Talk about your blank spaces: Taylor Swift is about to have one in the spot where her label affiliation goes. In less than three months’ time, she’ll be a free agent, as the first anniversary of the release of her sixth album, “Reputation,” marks the official expiration of her obligation to Big Machine Records and its founder/CEO, Scott Borchetta, who signed Swift when she first came to him as a country-pop teenybopper of 15.
Now 28, and among the most successful female artists in modern music history —not to mention a savvy businesswoman in her own right — Swift has already been free to negotiate with rival companies, though she couldn’t sign any new deal before November. Her reps are known to have preliminary discussions with the major label groups, along with talks about returning to Big Machine, the Nashville-based , Universal Music Group-distributed indie that became a powerhouse with Swift as its flagship artist.
She could hardly be in a better position to attract suitors: Swift still sells albums in a post-CD age (prior to the triple platinum “Reputation,” her first five albums were all RIAA-certified for selling between 6 to 10 million copies, a starting streak no other artist can claim). She’s heartily embraced paid streaming, after a standoff in which she was the face of the resistance to free. And Pollstar reports 100 percent of tickets sold in the first 18 cities on her 2018 stadium tour — grossing $5-9 million a night in venues with capacity from 47,000 to 62,000 — providing vindication after some initially suspicious press over the variable pricing model.
But key to the future business of Taylor Swift, Inc. is ownership of her master recordings. Swift will almost certainly keep the rights to her masters in her next deal, but it’s no secret that, like a lot of superstars, she’d like to negotiate to own her previous albums, which currently remain in the hands of Big Machine. The label derives about 80 percent of its revenue from Swift’s music, says a person with knowledge of the business. (Big Machine declined comment, as did Swift’s camp.)

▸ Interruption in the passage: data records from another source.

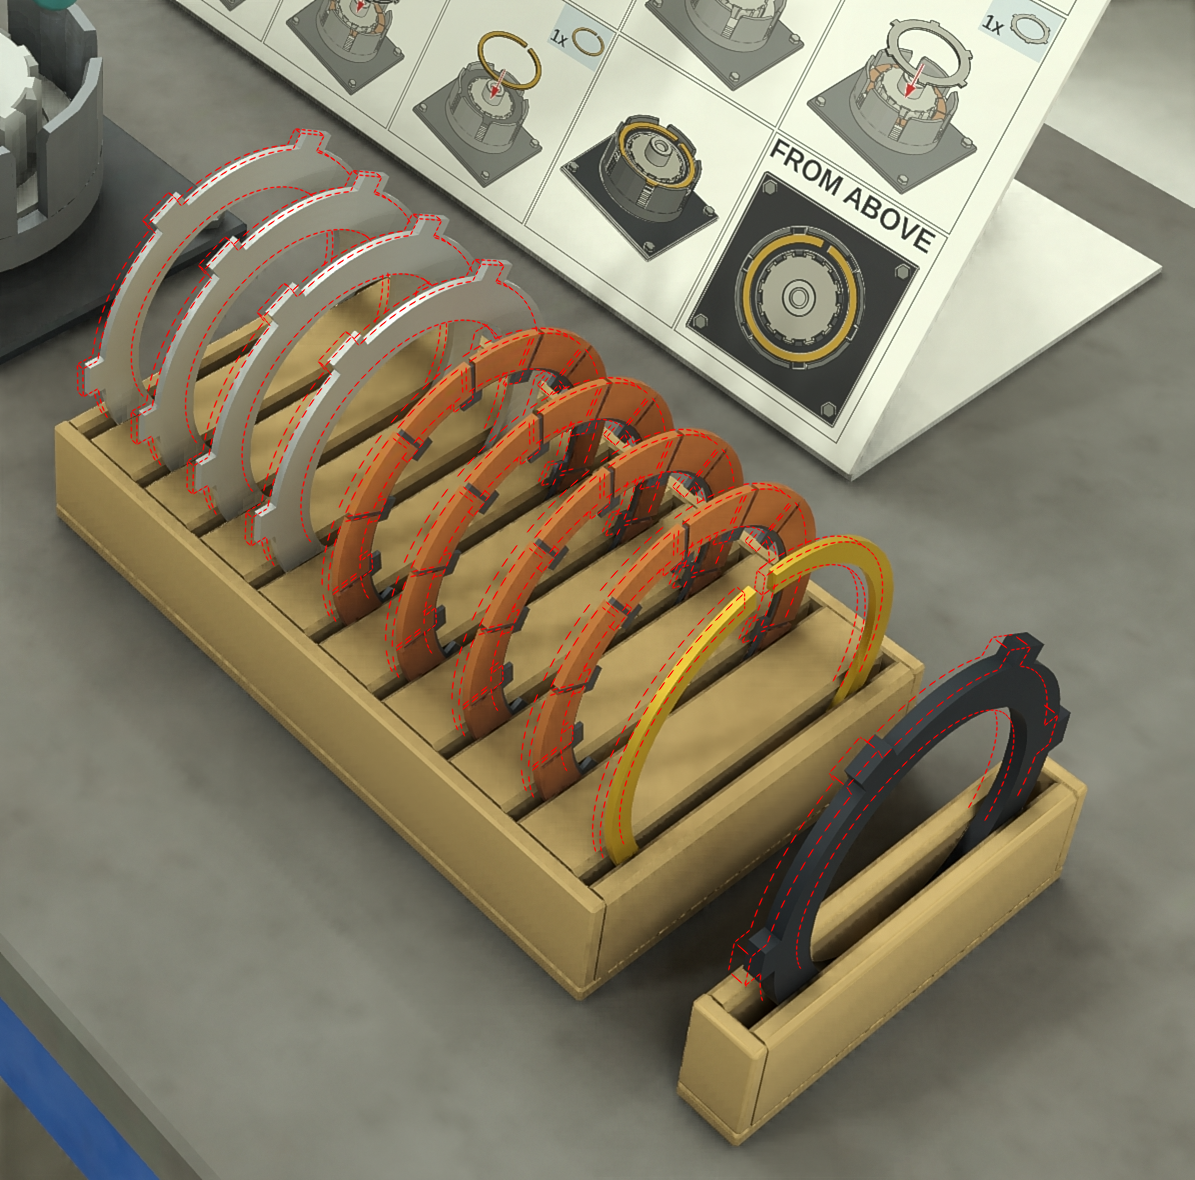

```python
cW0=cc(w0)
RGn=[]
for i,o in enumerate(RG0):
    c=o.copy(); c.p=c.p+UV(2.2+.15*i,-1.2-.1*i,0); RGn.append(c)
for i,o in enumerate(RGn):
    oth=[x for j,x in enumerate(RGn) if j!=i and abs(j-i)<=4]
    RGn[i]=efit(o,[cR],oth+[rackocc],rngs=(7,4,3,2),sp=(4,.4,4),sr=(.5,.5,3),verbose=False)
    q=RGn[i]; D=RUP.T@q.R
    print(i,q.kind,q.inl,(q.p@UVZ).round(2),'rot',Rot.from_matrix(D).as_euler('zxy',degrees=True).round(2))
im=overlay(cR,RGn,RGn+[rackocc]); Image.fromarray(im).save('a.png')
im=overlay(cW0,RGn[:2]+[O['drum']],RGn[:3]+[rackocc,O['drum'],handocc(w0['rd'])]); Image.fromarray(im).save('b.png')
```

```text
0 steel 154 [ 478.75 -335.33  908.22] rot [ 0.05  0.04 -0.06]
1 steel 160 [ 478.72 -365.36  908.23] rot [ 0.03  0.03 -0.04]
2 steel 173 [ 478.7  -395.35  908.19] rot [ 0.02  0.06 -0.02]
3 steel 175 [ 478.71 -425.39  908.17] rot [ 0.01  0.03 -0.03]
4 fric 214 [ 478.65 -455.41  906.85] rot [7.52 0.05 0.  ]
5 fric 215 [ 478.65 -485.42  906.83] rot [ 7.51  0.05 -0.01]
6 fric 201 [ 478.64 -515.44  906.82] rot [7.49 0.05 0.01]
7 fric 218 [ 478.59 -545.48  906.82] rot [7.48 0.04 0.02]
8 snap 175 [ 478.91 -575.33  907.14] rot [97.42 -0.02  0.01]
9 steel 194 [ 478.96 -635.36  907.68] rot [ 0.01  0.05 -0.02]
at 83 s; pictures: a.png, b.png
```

Potential auctions like this don’t come up every year, and the numbers could be historic. Several music business insiders note that it’s not out of the realm of possibility that Swift could command $20 million per album.
“There’s no precedent to look to regarding the top-selling artist of the digital era becoming a total free agent,” says The Davis Firm’s Doug Davis, one of the music business’ top lawyers. “Taylor Swift is at an extraordinary point in her career where she can write her own ticket in regards to the commercial terms and deal structure. If she is seeking to break financial records and extend with a major, she could have the biggest artist deal of the century so far. If she wants to be creative and choose an alternative structure for capitalization, she could create her own business model. It’s very exciting.”